When the block moves from $x_i=0.050\text{m}$ to $x_f=-0.030\text{m}$, from equation 1, the work by the spring can be calculated as,

$\begin{array}{rcl}{W}_{\text{s}}& =& \frac{1}{2}\times 9.0\times {10}^3\text{N}\times \left[{\left(0.050\text{m}\right)}^2-{\left(-0.030\text{m}\right)}^2\right]\\ & =& \frac{1}{2}\times 9.0\times {10}^3\times \text{1.6}\times {\text{10}}^{-3}·\left(1\text{N/m}\times 1{\text{m}}^2\times \frac{1\text{J}}{1\text{N}·\text{m}}\right)\\ W_{\text{s}}& =& 7.2\text{J}\\ & & \end{array}$

Thus, work done is,$W_{\text{s}}=7.2\text{J}$

When the block moves from $x_i=0.050\text{m}$ to$x_f=-0.050\text{m}$ , from equation 1, the work by the spring can be calculated as,

$\begin{array}{rcl}{W}_{\text{s}}& =& \frac{1}{2}\times 9.0\times {10}^3\text{N}\times \left[{\left(0.050\text{m}\right)}^2-{\left(-0.050\text{m}\right)}^2\right]\\ & =& \frac{1}{2}\times 9.0\times {10}^3\times 0·\left(1\text{N/m}\times 1{\text{m}}^2\times \frac{1\text{J}}{1\text{N}·\text{m}}\right)\\ & =& 0\\ & & \end{array}$

Thus, work done is, $W_{\text{s}}=0\text{J}$.
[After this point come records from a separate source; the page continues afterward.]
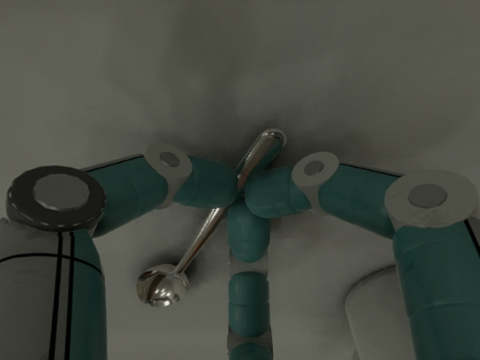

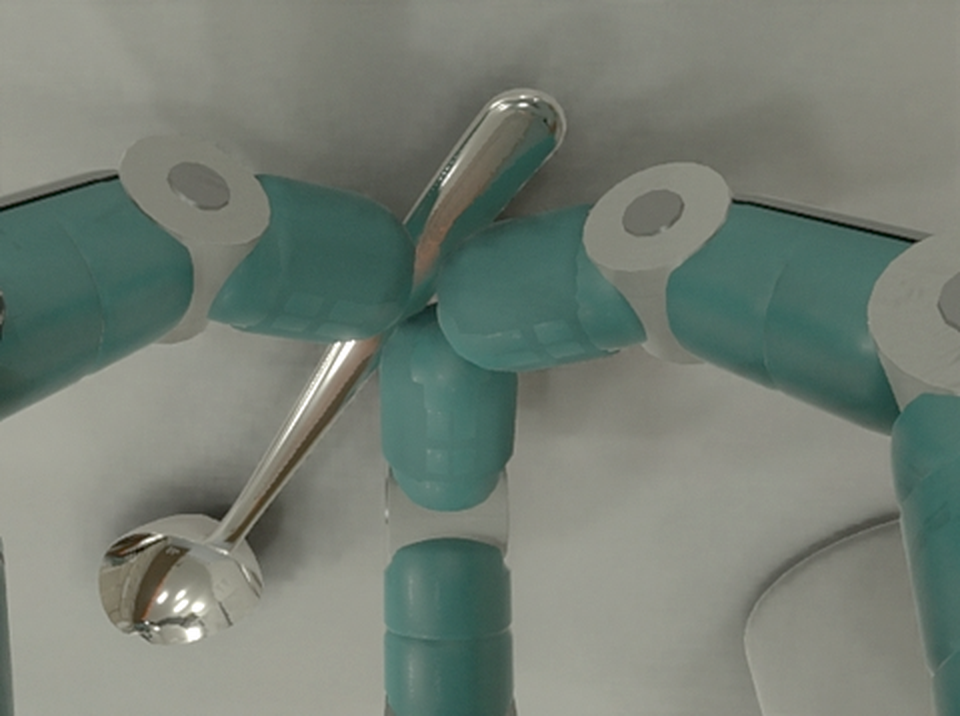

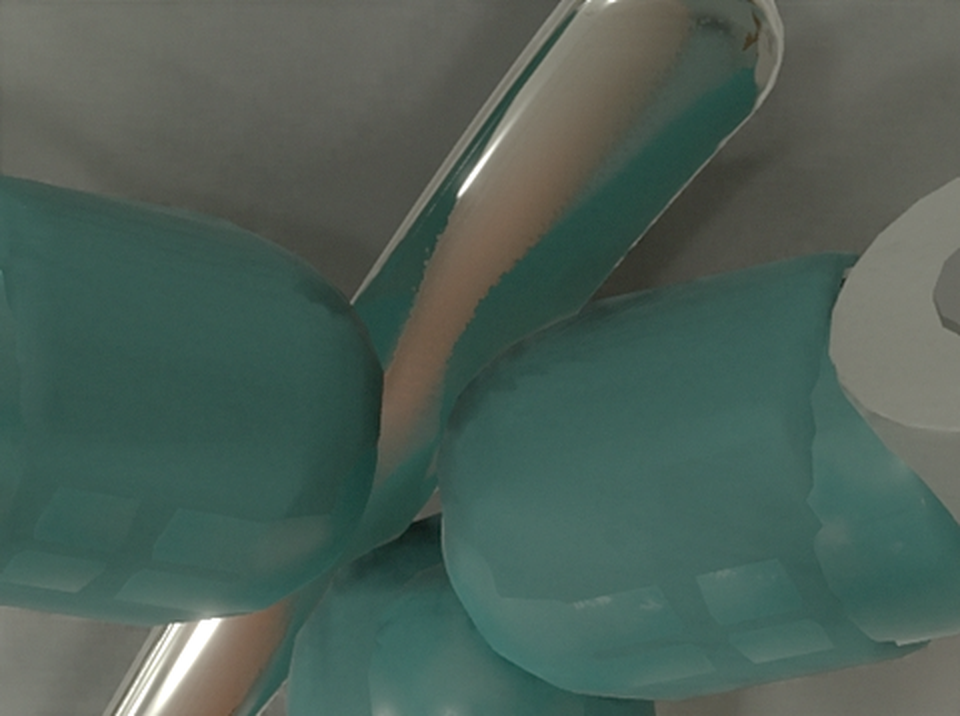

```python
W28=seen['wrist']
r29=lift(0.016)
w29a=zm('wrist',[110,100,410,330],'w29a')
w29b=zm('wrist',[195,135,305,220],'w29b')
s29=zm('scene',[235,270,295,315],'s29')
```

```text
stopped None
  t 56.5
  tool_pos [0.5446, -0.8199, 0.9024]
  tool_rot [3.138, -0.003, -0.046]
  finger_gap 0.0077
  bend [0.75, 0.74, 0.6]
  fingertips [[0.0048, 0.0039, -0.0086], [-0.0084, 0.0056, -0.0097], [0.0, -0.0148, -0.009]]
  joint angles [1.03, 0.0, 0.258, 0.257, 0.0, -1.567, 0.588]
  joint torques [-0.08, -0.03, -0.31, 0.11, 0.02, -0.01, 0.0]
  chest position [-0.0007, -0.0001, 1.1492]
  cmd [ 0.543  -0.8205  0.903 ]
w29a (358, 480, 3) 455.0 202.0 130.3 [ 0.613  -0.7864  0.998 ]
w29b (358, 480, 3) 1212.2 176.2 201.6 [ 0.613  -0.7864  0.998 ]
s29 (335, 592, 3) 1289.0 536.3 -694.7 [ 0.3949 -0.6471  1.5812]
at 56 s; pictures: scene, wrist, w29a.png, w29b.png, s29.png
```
When the block moves from $x_i=0.050\text{m}$to$x_f=-0.090\text{m}$ , from equation 1, the work by the spring can be calculated as,

$\begin{array}{rcl}{W}_{\text{s}}& =& \frac{1}{2}\times 9.0\times {10}^3\text{N}\times \left[{\left(0.050\text{m}\right)}^2-{\left(-0.090\text{m}\right)}^2\right]\\ & =& -\frac{1}{2}\times 9.0\times {10}^3\times \text{5.6}\times {\text{10}}^{-3}·\left(1\text{N/m}\times 1{\text{m}}^2\times \frac{1\text{J}}{1\text{N}·\text{m}}\right)\\ W_{\text{s}}& =& -25.2\text{J}\\ & & \end{array}$

Thus, work done is, $W_{\text{s}}=-25.2\text{J}$.